Before we were disbanded at Washington, Ga., the remnants of the funds of the Confederate States, in specie, that had been hauled by wagons through from Richmond, was distributed among the troops at that time. I remember the men of our brigade got $26.00 a piece. Most of it was in Mexican dollars, silver money. I brought it home with me. Fortunately, I had enough to get home on without using that money, and, after our marriage, my wife and I thought it would be a good idea to have that silver made into spoons. We took it down to Duhme & Company, at Cincinnati, and enjoined upon them to use that silver, and no other, in a set of tablespoons, and those spoons are on our table today.

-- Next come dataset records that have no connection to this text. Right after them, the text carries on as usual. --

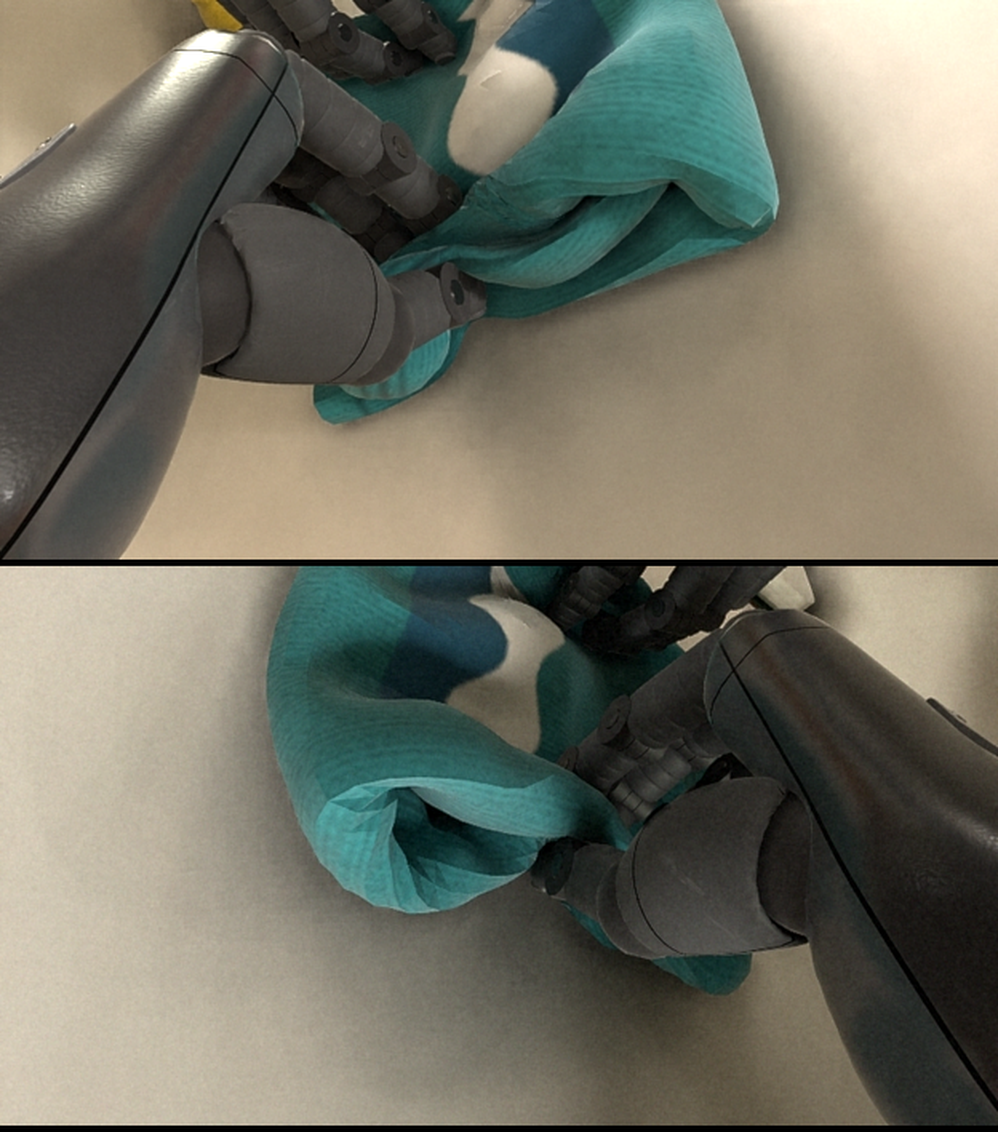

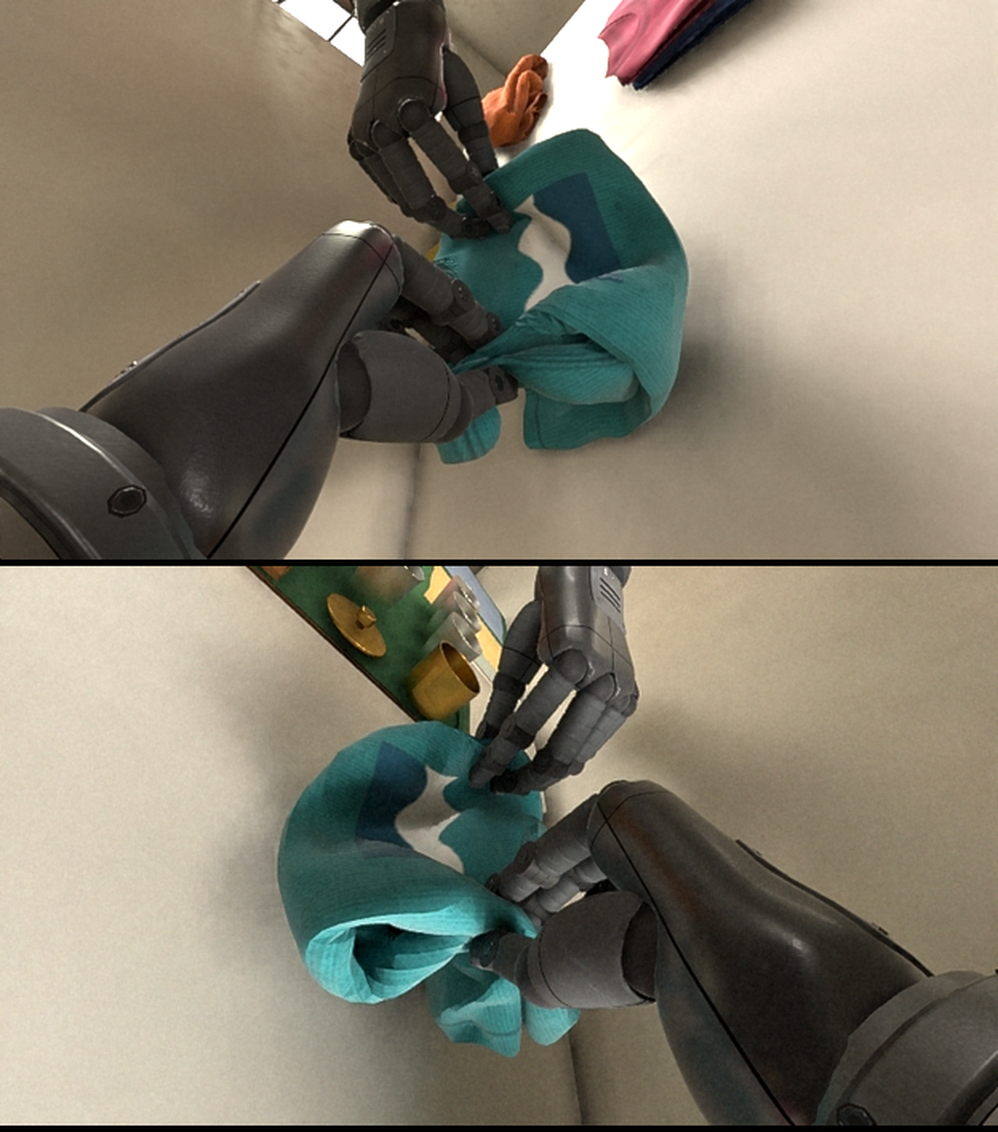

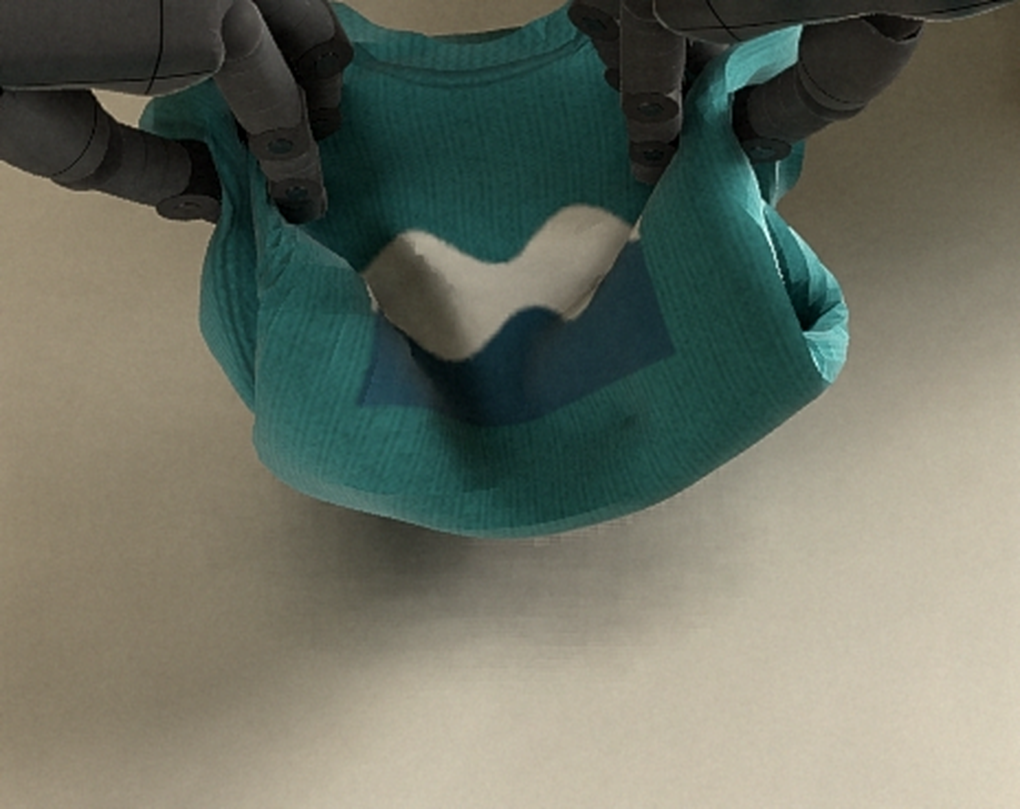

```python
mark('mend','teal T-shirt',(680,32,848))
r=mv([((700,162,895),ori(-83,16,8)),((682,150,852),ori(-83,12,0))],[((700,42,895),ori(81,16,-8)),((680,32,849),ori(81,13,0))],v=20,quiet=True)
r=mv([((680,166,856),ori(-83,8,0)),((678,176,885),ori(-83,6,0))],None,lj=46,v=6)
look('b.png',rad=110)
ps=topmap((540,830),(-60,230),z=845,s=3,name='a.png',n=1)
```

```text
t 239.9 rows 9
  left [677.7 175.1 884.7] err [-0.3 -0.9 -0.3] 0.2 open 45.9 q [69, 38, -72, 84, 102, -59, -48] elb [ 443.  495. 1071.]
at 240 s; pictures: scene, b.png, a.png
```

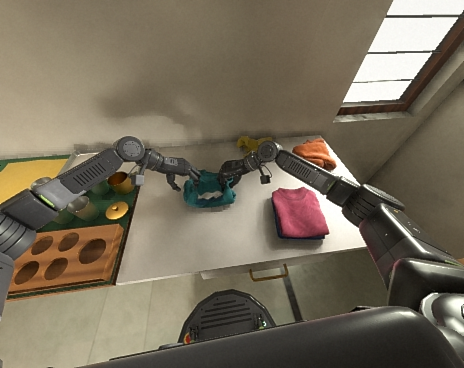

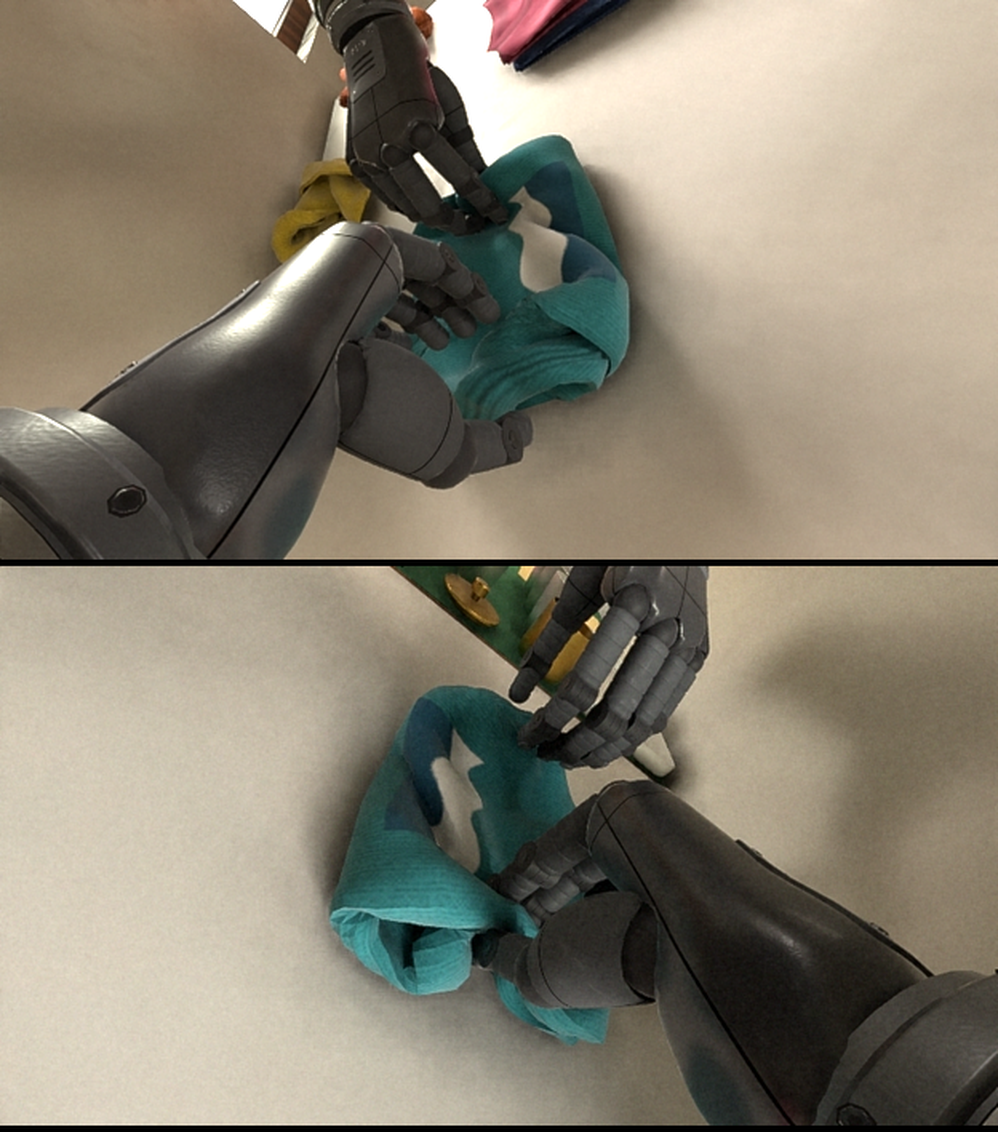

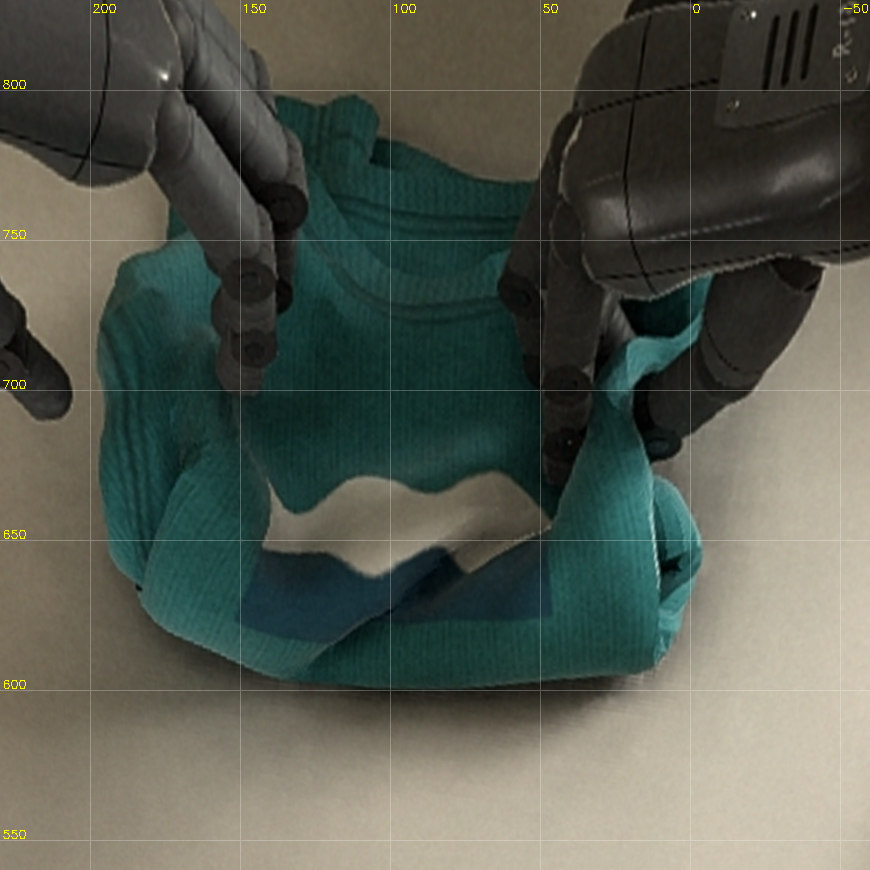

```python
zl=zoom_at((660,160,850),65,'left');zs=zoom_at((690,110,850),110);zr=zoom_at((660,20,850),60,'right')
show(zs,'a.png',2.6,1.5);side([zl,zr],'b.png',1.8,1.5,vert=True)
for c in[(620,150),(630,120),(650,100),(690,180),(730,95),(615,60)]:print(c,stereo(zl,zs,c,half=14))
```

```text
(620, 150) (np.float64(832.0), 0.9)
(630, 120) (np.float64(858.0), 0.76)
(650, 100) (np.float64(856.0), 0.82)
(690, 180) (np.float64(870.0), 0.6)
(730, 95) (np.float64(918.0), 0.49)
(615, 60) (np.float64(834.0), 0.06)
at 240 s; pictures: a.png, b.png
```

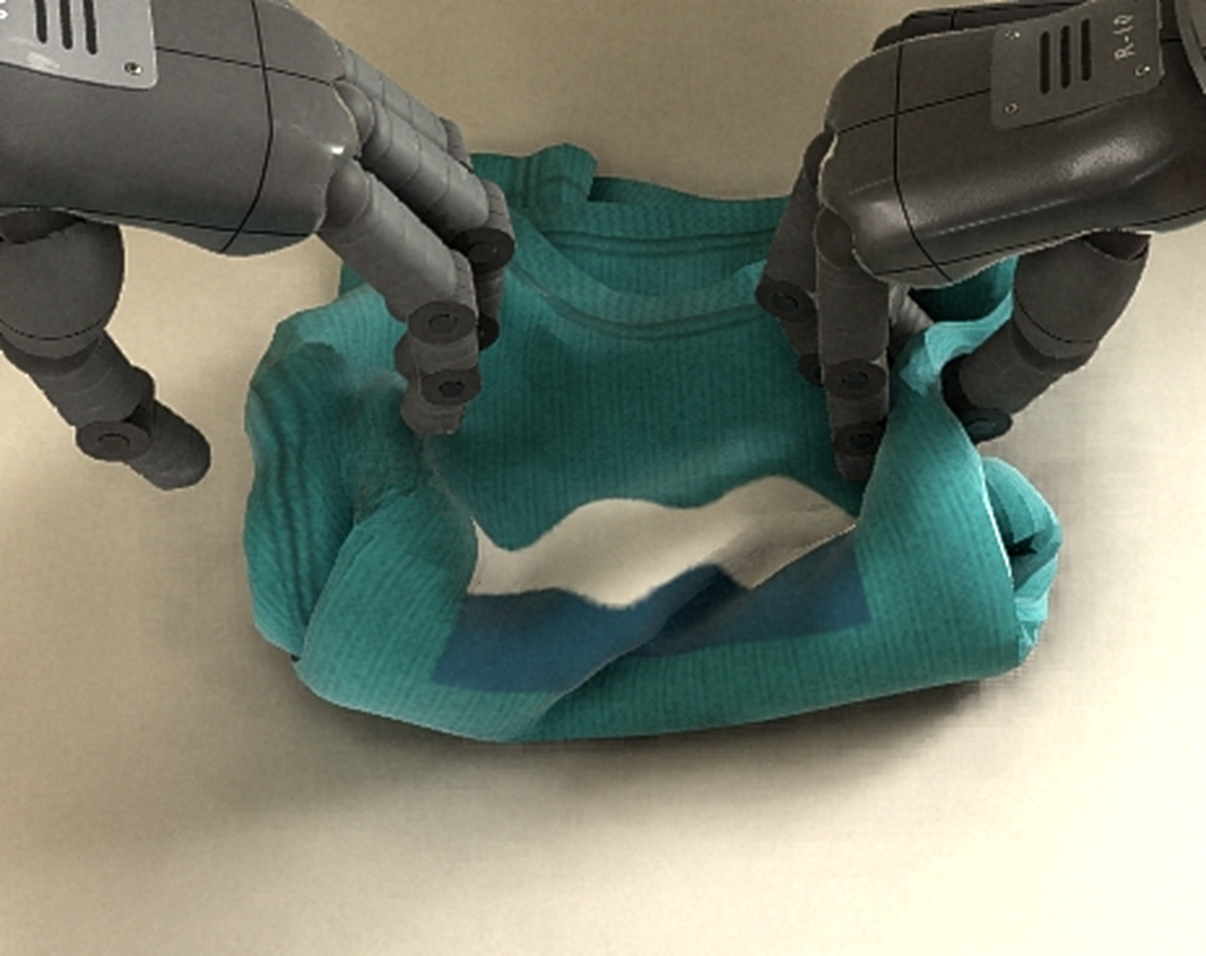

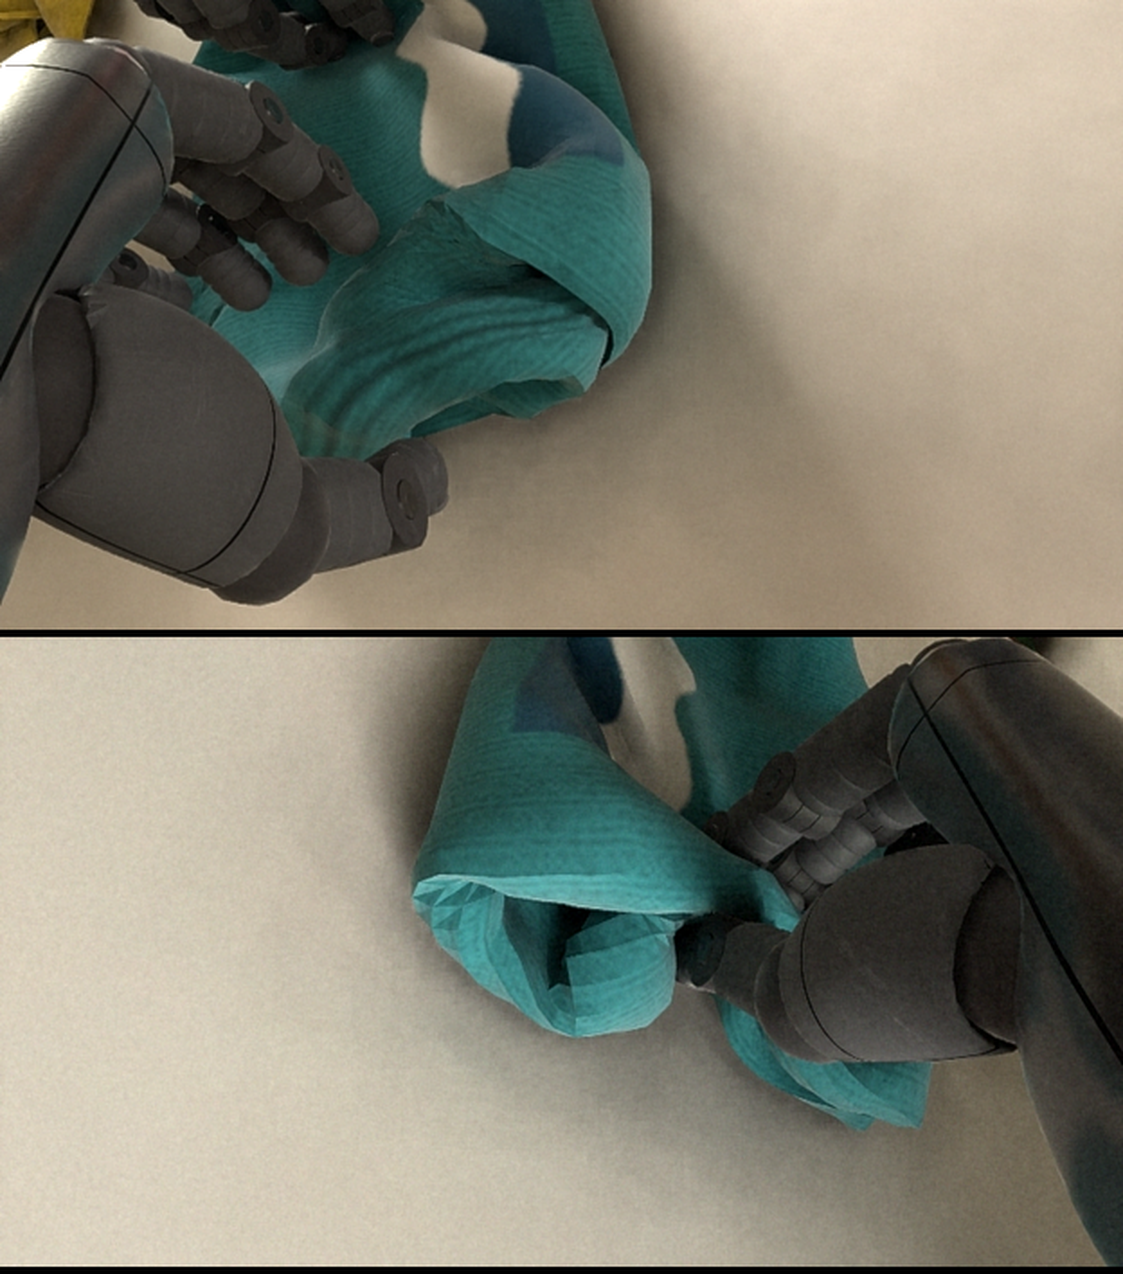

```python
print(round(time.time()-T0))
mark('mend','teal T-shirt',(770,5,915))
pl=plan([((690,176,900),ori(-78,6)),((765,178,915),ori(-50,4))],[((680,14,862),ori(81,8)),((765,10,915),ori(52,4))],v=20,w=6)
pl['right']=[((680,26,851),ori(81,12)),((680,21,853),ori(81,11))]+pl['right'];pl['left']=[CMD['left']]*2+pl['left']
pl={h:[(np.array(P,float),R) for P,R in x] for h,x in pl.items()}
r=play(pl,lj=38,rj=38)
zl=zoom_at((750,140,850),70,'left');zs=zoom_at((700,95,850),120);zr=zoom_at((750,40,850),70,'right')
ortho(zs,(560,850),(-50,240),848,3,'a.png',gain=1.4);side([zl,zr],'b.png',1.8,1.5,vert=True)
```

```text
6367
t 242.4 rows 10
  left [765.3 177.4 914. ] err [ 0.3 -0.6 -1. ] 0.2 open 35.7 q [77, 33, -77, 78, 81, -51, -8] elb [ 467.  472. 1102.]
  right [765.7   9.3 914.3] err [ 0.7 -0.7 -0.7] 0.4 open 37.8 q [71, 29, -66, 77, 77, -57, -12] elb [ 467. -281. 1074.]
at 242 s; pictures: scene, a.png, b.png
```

No man can fully or correctly appreciate the value of personal liberty who has never been a prisoner. At least three-fourths of Morgan’s men felt what it was to endure the fearful life of a Northern military prison, and many of them were humiliated by incarceration in the loathsome dungeons and cells of penitentiaries while prisoners of war. Fortunately for me, I escaped from Camp Douglas in time to avoid the starvation policy subsequently inaugurated there, which was said to have been enforced by way of retaliation for the treatment Federal prisoners received at Andersonville, Ga. The difference between the two was that at Andersonville the Confederates did not have the food to give the prisoners, while in the North, the Federal authorities had plenty, and refused to supply it to Confederate prisoners in sufficient quantities. Of the seven members of our mess Clay and I left in Camp Douglas, three died there, one took the oath, and the other three, after twenty-one months of horrid prison life, were exchanged a few weeks before the close of the war. Only one of these three is now alive. He is living in Montgomery County, near Mount Sterling. Of the three who died there, one was James Richard Allen, who, in the presidential campaign of 1860 by the “Hoosier Boys” referred to, was the representative of Douglas; and afterward, in 1862, came South, and joined the Confederate Army as I had done. He had been captured somewhere in Virginia, as I now recall.